For those who do seek online advice, Boots, the  UK National Health Service (NHS) and Google were the primary online sources, the study found.

Shoppers were not always “instantly aware or conscious of the sources which influence them”, Grout explained, but when prompted they recalled the value of face to face advice – from friends or the pharmacist – and other trusted sources.

The survey also found that adults in the 35-44 year age group were the most likely to consult a pharmacist, and often not for themselves, but with the health of a child, partner or relative in mind.  This demographic, the survey found, also judged live online chats as also a valuable source of advice.

The 18-34 year olds were no less likely to consult an in-store pharmacist about a cold and flu product, Grout pointed out, but this age group made greater use of health bloggers. They also used NHS online as a source of information more than any other age group, he added, and placed a greater reliance on the advice of family and friends.

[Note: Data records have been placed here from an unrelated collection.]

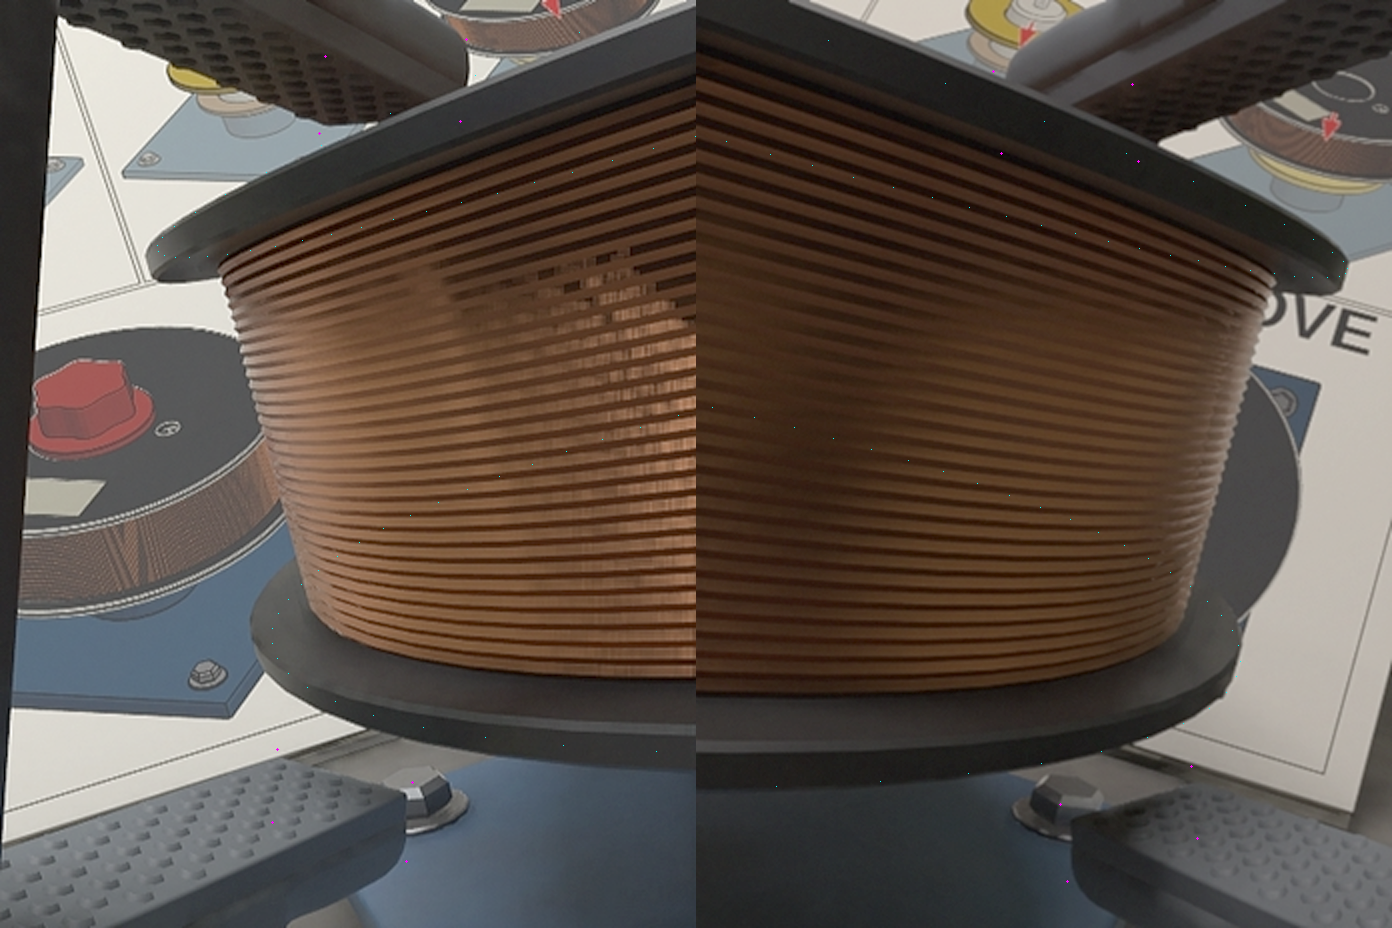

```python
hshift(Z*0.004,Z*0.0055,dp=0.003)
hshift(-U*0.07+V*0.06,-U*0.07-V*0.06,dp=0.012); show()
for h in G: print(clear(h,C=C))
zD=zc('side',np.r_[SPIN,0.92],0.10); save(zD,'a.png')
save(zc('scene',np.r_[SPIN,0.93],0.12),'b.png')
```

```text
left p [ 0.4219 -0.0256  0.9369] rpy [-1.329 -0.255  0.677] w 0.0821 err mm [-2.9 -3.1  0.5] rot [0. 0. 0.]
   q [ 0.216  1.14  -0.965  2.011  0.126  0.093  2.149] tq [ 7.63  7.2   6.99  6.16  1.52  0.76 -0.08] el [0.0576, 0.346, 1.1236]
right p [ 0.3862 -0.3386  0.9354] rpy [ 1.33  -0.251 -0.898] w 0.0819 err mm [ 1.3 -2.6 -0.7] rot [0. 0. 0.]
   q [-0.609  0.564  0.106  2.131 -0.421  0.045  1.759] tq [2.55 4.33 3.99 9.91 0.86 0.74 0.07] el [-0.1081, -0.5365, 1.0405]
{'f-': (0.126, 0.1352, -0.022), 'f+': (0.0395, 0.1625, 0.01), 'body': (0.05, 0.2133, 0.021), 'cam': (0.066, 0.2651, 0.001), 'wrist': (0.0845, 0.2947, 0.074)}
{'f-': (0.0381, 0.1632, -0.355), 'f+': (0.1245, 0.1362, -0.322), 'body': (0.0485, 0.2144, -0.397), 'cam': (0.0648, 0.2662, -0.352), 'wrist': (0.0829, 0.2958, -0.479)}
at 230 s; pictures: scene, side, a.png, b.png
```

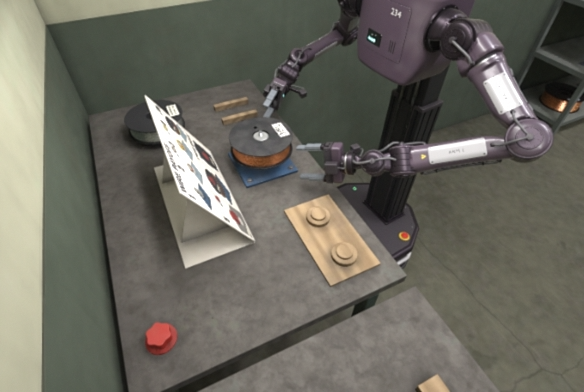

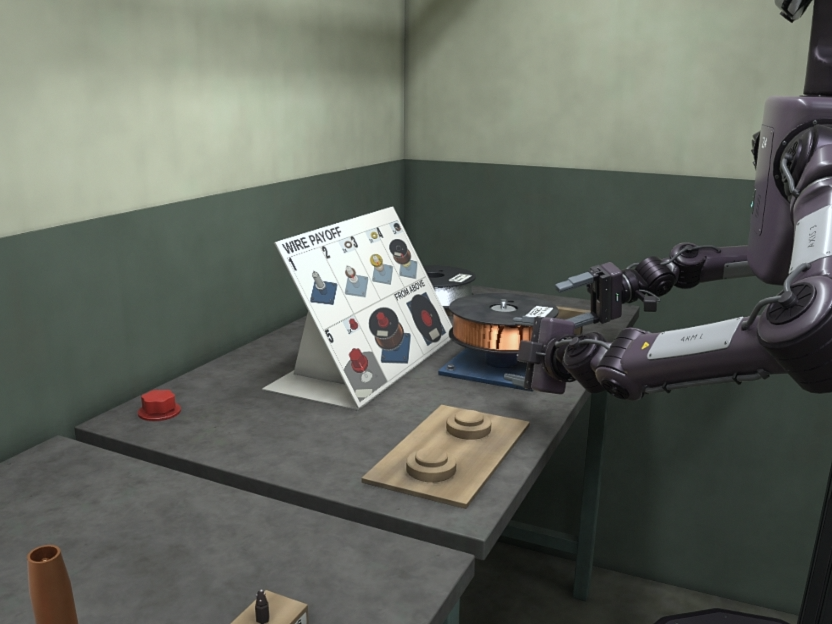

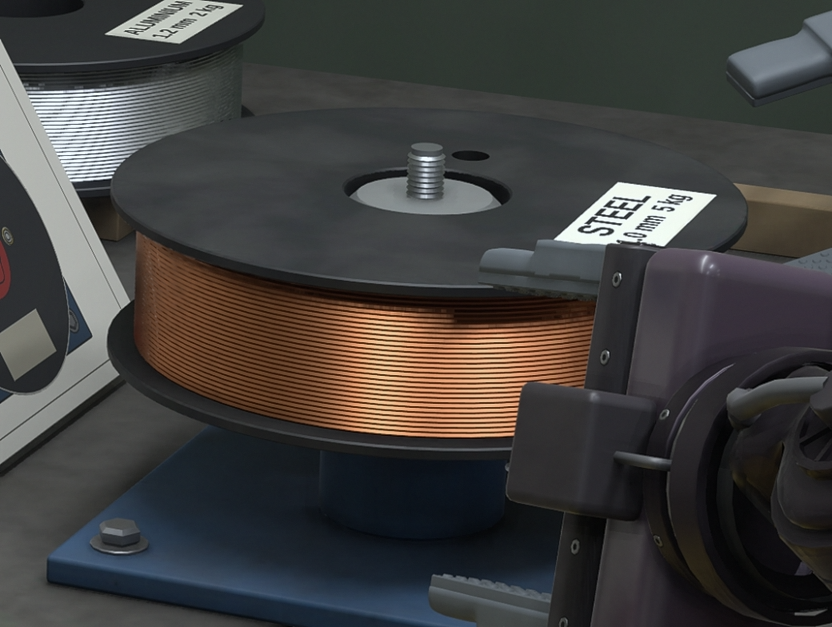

More than other shoppers, those in the 45-64 year age group tend to make purchases ahead of time in anticipation of the season, the survey revealed. However, this demographic also purchased as soon as symptoms became apparent, whether or not they actually end up using the products immediately.

“This research presents a complex view of the shopper landscape for cold and flu remedies,” Grout said. “There are clear differences in approach according to age and demographic, and according to the different channels people use to shop.”

“It showed,” he pointed out, “that, for many, the decision to purchase cold and flu remedies is less planned that we might have expected and less planned than it could be.”